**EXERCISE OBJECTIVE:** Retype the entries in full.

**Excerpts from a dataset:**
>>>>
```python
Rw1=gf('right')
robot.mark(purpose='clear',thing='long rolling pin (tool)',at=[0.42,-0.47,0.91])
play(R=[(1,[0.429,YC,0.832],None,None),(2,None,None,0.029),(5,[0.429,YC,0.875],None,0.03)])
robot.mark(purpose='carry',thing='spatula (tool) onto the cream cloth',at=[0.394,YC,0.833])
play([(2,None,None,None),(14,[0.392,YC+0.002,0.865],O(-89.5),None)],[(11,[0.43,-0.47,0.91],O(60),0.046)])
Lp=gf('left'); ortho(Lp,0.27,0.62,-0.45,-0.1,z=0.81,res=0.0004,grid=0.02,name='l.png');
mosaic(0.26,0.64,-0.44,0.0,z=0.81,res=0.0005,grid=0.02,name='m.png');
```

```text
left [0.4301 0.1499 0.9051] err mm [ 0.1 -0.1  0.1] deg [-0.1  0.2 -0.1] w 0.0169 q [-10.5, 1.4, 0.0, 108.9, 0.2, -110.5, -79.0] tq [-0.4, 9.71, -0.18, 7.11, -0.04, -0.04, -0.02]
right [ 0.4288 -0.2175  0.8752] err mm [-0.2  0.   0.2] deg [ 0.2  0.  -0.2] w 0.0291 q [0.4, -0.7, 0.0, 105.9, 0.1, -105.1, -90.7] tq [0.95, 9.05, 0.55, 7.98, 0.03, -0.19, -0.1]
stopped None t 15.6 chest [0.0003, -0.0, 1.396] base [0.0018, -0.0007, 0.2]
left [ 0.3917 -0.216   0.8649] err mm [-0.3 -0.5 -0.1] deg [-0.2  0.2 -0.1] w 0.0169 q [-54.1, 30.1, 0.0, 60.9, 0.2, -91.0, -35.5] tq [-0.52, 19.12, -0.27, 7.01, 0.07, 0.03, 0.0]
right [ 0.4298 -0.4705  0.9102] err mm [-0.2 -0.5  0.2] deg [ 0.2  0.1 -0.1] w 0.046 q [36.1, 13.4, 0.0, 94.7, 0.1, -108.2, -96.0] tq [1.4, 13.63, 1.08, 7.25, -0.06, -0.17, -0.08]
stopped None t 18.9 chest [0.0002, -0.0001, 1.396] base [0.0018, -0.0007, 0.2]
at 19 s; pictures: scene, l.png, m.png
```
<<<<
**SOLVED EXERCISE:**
```python
Rw1=gf('right')
robot.mark(purpose='clear',thing='long rolling pin (tool)',at=[0.42,-0.47,0.91])
play(R=[(1,[0.429,YC,0.832],None,None),(2,None,None,0.029),(5,[0.429,YC,0.875],None,0.03)])
robot.mark(purpose='carry',thing='spatula (tool) onto the cream cloth',at=[0.394,YC,0.833])
play([(2,None,None,None),(14,[0.392,YC+0.002,0.865],O(-89.5),None)],[(11,[0.43,-0.47,0.91],O(60),0.046)])
Lp=gf('left'); ortho(Lp,0.27,0.62,-0.45,-0.1,z=0.81,res=0.0004,grid=0.02,name='l.png');
mosaic(0.26,0.64,-0.44,0.0,z=0.81,res=0.0005,grid=0.02,name='m.png');
```

```text
left [0.4301 0.1499 0.9051] err mm [ 0.1 -0.1  0.1] deg [-0.1  0.2 -0.1] w 0.0169 q [-10.5, 1.4, 0.0, 108.9, 0.2, -110.5, -79.0] tq [-0.4, 9.71, -0.18, 7.11, -0.04, -0.04, -0.02]
right [ 0.4288 -0.2175  0.8752] err mm [-0.2  0.   0.2] deg [ 0.2  0.  -0.2] w 0.0291 q [0.4, -0.7, 0.0, 105.9, 0.1, -105.1, -90.7] tq [0.95, 9.05, 0.55, 7.98, 0.03, -0.19, -0.1]
stopped None t 15.6 chest [0.0003, -0.0, 1.396] base [0.0018, -0.0007, 0.2]
left [ 0.3917 -0.216   0.8649] err mm [-0.3 -0.5 -0.1] deg [-0.2  0.2 -0.1] w 0.0169 q [-54.1, 30.1, 0.0, 60.9, 0.2, -91.0, -35.5] tq [-0.52, 19.12, -0.27, 7.01, 0.07, 0.03, 0.0]
right [ 0.4298 -0.4705  0.9102] err mm [-0.2 -0.5  0.2] deg [ 0.2  0.1 -0.1] w 0.046 q [36.1, 13.4, 0.0, 94.7, 0.1, -108.2, -96.0] tq [1.4, 13.63, 1.08, 7.25, -0.06, -0.17, -0.08]
stopped None t 18.9 chest [0.0002, -0.0001, 1.396] base [0.0018, -0.0007, 0.2]
at 19 s; pictures: scene, l.png, m.png
```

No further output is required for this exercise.